Beyond not just having the product, retailers faced another dilemma altogether…whether to attend or not. I know of several retailers that chose not to attend because there was no real reason to. Outside of getting the “exclusives” available only to those who attended the trade show, retailers could get the same deals that those in attendance got, and without having to spend the money to attend a trade show in Las Vegas. While the PCA and some manufacturers did their best to entice retailers to attend with “PCA Exclusive” cigars, most of these “exclusives” were nothing more than existing blends in a different vitola. For a lot of retailers, that just wasn’t enough to justify the extra expense to attend. While the PCA has promised that they’re working with manufacturers to ensure more enticing “exclusives” next year, this year was a miss for retailers.
What the PCA did a really good job for this year’s trade show was highlighting the event as an opportunity to network and come together as an industry. They nailed it. While the absence of the “big four” was big news last year, it was kind of forgot about this year. A global pandemic really made the focus about being able to finally come together.

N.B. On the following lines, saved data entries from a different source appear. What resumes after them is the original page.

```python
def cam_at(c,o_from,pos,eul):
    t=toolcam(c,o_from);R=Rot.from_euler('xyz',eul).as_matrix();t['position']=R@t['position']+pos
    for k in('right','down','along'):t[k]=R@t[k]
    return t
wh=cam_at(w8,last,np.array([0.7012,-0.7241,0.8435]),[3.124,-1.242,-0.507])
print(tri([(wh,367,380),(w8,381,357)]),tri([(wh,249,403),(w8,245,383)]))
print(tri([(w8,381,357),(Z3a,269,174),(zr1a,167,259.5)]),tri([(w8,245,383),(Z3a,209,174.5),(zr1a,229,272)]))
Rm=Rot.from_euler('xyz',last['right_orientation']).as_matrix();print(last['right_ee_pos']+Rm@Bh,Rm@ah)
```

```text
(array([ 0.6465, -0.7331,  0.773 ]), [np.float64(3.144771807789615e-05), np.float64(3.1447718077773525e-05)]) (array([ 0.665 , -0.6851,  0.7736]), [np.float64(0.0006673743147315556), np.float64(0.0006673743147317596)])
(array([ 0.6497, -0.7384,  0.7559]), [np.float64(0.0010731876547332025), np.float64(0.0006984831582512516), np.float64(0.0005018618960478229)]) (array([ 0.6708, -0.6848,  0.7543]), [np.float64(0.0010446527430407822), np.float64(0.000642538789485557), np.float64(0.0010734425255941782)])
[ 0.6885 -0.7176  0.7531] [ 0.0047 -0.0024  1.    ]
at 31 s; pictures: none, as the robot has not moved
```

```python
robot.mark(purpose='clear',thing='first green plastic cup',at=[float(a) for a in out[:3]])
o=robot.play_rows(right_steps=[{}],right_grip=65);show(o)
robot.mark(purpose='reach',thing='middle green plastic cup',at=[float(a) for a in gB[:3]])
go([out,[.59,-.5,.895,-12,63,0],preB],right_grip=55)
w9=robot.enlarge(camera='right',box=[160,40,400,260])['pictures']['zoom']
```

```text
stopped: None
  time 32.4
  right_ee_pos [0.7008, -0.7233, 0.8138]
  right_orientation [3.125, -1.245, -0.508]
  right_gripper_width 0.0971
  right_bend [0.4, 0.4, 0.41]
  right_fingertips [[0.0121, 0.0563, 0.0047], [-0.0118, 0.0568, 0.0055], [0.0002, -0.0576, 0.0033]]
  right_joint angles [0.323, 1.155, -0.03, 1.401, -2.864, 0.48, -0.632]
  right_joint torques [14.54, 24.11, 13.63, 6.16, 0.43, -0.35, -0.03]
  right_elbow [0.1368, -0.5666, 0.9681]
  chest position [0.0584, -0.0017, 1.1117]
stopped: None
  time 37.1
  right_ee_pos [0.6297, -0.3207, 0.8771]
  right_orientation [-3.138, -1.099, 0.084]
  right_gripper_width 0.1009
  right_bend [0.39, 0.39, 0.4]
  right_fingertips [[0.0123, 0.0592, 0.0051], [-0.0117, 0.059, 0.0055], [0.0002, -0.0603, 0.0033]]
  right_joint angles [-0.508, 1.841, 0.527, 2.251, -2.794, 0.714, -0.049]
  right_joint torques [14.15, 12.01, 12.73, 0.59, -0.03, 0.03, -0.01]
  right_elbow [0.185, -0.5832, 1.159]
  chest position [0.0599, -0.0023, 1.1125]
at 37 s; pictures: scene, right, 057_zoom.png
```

Honestly, it was a breath of fresh air. Those of us in and around the industry know that the premium cigar industry is fractured. There are cliques and groups that actively try to tear the other down. But if the cigar industry stands any chance of weathering the state and federal fights that are ahead of us, we need more of this type of community bonding and less of the in-fighting and bickering that seems to make the headlines month after month. In this respect, this year’s trade show was a hit.
Overall, my opinion is that the PCA 2021 Trade Show was a hit and a success by most metrics. Were there far fewer vendors and exhibitors there? Yes? Did that mean that business didn’t get done? No. Could things have been done better? Sure. But what gets lost in all of this is that the global pandemic is still going on and the PCA had only a hundred days to make this year’s trade show happen. The second cigar boom is just getting started and this year’s trade show is something that the PCA, and the cigar industry as a whole, can build on.